地下水路――それは街の裏側に広がる迷路のような空間だった。
石造りの天井、どこまでも続く水音、時折聞こえる小さな滴の音。
苔むした壁にランタンの灯が揺れ、陰影が不気味に踊っている。
「……やけに静かだな」
カイルが呟くと、リゼがぴたりと足を止めた。
「それ。おかしいと思わない?」
「ん?」
「水音以外、何も聞こえないの。虫の羽音も、ネズミの足音も」
言われてみれば――確かに、この地下は“静かすぎる”。
「これが“音を吸う魔物”ってやつか?」
「可能性はあるけど、慎重に。まだ姿も見てないしね」
2人は歩みを再開し、古い通路をさらに奥へと進む。
やがて、開けた空間に出た。

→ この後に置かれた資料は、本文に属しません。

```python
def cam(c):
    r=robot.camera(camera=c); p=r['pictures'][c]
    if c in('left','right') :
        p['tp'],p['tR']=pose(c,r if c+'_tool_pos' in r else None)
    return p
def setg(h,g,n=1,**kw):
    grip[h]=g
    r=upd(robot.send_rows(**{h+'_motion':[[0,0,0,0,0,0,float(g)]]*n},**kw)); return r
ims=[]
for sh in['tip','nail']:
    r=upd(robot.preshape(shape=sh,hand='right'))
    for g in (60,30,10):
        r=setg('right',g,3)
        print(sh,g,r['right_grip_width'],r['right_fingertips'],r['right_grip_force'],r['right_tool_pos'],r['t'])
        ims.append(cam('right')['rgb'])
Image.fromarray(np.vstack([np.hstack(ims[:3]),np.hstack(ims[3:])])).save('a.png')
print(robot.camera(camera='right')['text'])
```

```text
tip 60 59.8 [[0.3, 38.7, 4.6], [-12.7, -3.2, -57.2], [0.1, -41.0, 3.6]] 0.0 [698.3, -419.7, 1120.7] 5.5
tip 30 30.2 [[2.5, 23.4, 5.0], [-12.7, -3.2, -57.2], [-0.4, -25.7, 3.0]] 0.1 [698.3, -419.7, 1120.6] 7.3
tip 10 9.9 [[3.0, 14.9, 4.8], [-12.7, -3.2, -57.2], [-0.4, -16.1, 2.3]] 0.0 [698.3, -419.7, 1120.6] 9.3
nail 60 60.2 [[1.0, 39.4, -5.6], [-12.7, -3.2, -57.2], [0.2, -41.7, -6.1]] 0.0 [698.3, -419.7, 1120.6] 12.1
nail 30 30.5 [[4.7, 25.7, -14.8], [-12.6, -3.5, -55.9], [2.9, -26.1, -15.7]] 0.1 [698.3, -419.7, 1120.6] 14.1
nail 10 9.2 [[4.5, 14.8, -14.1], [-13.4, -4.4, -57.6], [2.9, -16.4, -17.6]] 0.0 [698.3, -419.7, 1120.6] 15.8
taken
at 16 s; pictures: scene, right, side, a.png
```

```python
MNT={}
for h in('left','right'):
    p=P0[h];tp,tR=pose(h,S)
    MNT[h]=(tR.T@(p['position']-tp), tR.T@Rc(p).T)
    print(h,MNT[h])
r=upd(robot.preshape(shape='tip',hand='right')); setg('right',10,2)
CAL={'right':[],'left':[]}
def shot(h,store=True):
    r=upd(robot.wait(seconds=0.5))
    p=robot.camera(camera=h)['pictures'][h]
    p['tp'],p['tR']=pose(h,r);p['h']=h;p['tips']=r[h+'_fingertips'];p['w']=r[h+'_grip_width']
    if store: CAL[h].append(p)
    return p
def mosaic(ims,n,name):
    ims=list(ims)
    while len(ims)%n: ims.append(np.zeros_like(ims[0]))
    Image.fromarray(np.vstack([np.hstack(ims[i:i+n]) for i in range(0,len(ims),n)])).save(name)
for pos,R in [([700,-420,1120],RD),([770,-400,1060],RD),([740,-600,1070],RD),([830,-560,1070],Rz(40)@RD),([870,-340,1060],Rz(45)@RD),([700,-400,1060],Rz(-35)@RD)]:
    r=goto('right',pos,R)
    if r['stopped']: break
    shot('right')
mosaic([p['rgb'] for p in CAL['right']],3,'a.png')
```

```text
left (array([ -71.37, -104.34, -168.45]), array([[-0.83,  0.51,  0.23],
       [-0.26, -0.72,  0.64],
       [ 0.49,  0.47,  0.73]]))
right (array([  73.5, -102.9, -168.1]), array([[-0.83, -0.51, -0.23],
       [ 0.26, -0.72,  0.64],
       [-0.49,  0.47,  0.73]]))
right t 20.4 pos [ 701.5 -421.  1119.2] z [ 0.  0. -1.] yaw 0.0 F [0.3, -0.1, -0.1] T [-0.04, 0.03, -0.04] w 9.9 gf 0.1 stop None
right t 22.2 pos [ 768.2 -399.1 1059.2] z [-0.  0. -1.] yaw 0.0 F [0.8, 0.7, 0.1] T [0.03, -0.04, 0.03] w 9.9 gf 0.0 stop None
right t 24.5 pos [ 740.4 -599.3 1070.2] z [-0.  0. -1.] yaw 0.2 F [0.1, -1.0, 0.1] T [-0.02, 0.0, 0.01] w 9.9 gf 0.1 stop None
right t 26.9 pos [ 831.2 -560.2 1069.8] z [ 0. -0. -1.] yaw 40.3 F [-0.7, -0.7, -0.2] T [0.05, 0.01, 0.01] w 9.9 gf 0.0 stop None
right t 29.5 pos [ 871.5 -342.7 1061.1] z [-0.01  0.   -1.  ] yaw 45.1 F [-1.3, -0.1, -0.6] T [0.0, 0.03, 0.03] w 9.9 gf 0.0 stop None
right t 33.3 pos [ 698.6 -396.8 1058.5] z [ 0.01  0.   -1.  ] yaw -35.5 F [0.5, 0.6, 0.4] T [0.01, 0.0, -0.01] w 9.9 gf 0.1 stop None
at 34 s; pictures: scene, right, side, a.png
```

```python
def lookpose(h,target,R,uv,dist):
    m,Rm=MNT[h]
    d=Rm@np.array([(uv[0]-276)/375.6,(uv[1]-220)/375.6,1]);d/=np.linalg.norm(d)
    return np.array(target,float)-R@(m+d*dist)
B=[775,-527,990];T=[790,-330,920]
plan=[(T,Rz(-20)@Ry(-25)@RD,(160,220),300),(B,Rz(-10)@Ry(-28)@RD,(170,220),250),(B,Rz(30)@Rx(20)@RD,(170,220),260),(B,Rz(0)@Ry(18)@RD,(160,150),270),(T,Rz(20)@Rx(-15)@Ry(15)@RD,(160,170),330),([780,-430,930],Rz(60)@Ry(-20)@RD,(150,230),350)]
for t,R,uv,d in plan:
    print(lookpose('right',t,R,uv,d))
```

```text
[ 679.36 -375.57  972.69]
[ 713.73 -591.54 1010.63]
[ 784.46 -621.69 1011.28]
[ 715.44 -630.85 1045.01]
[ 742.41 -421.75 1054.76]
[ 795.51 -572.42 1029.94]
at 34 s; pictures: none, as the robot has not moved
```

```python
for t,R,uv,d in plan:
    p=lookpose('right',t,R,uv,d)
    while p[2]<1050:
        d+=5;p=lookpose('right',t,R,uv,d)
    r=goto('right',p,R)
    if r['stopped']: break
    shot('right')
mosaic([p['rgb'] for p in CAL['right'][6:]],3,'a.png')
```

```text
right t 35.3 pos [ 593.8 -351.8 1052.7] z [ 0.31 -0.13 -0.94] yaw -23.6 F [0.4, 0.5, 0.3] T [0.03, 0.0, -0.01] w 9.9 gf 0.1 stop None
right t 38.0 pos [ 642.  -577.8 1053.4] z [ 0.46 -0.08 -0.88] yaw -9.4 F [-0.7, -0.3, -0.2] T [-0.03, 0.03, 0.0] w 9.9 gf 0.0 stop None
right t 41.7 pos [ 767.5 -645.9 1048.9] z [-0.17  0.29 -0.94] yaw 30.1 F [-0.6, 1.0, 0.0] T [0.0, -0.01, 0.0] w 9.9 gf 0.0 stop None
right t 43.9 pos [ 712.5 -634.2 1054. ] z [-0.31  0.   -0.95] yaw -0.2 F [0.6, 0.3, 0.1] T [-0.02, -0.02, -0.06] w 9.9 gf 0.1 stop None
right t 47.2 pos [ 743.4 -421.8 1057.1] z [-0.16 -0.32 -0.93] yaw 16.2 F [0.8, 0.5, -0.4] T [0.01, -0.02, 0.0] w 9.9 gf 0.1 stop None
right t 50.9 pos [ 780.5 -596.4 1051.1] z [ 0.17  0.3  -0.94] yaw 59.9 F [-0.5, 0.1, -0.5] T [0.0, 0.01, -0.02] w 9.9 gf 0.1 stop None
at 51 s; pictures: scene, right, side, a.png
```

貯水槽の跡だろうか。
そこに――黒く、這いずるような影がいた。
人の背丈ほどの体躯。全身を覆うのは、ねばつくような黒布のような皮膜。
目も口もなく、ただ、じり……じり……と音もなく近づいてくる。
「……やばいな、あれ」
「しかも、私たちの足音も、消えてる」
リゼが剣を抜き、身構えた。
カイルも同時にナイフを抜き、左手で補助魔法を詠唱する。
「《フットサイレン》」
周囲に、自らの足音をわざと発生させる魔法だ。
すると――影の魔物は音の鳴る方向へ、ぬるり、と身体を向けた。
「音に反応してる……やっぱり!」
「倒せるか?」
「分かんない。でもやるしかないでしょ!」
魔物が飛びかかる。だが、狙ったのは“音の幻”だった。
カイルの魔法が囮となり、魔物の突進は空を切る。
「今よ!」
リゼが跳び、魔物の背後を斬りつける。
黒い体表が裂け、中から黒煙のようなものが漏れ出した。
しかし――
「再生してる!?」
傷は一瞬で閉じた。まるで粘土のような再生力。
「硬直時間もない……となると」
カイルが即座に判断する。
「火だ! 火の魔法はあるか?」
「ある! でも、この地下で火を使うのは――」
「一瞬で決める。後ろに回って、斬って。俺が火を叩きこむ!」
2人の息が、合った。
カイルが再び音を囮にし、魔物の注意を逸らす。
リゼが疾風のように駆け、斬りつけた瞬間――
「《フレイムバースト》!」
魔物の裂け目に、炎の矢が叩きこまれた。
ドォン――と爆ぜ、黒煙が天井にまで届く。
断末魔の音もなく、影はゆっくりと溶け、消えた。
しん――とした空気。
その静寂が、戦いの終わりを告げた。
「……やった」
「倒せた……よね?」
「多分。たぶんだけど、今回のは“まだ子供”みたいな存在だ」
「じゃあ親がいるの?」
「いるとしたら……依頼、これで終わらなさそうだな」
2人は顔を見合わせ、苦笑した。
だが確かに、何かが始まった。
“音を吸う魔物”の正体と、リゼとの共闘。
それは、少年カイルの冒険者としての成長を試す、最初の試練だった。
新たな敵、新たな仲間、そして共闘の始まり。
カイルとリゼのバディ感も出てきましたね。
この“音を吸う魔物”は、単なる異形ではなく、もっと深い謎を孕んでいる存在です。
次回、「封じられた記録と旧ギルド」
フィローネの地下に眠る過去と、冒険者たちの記憶に迫ります――!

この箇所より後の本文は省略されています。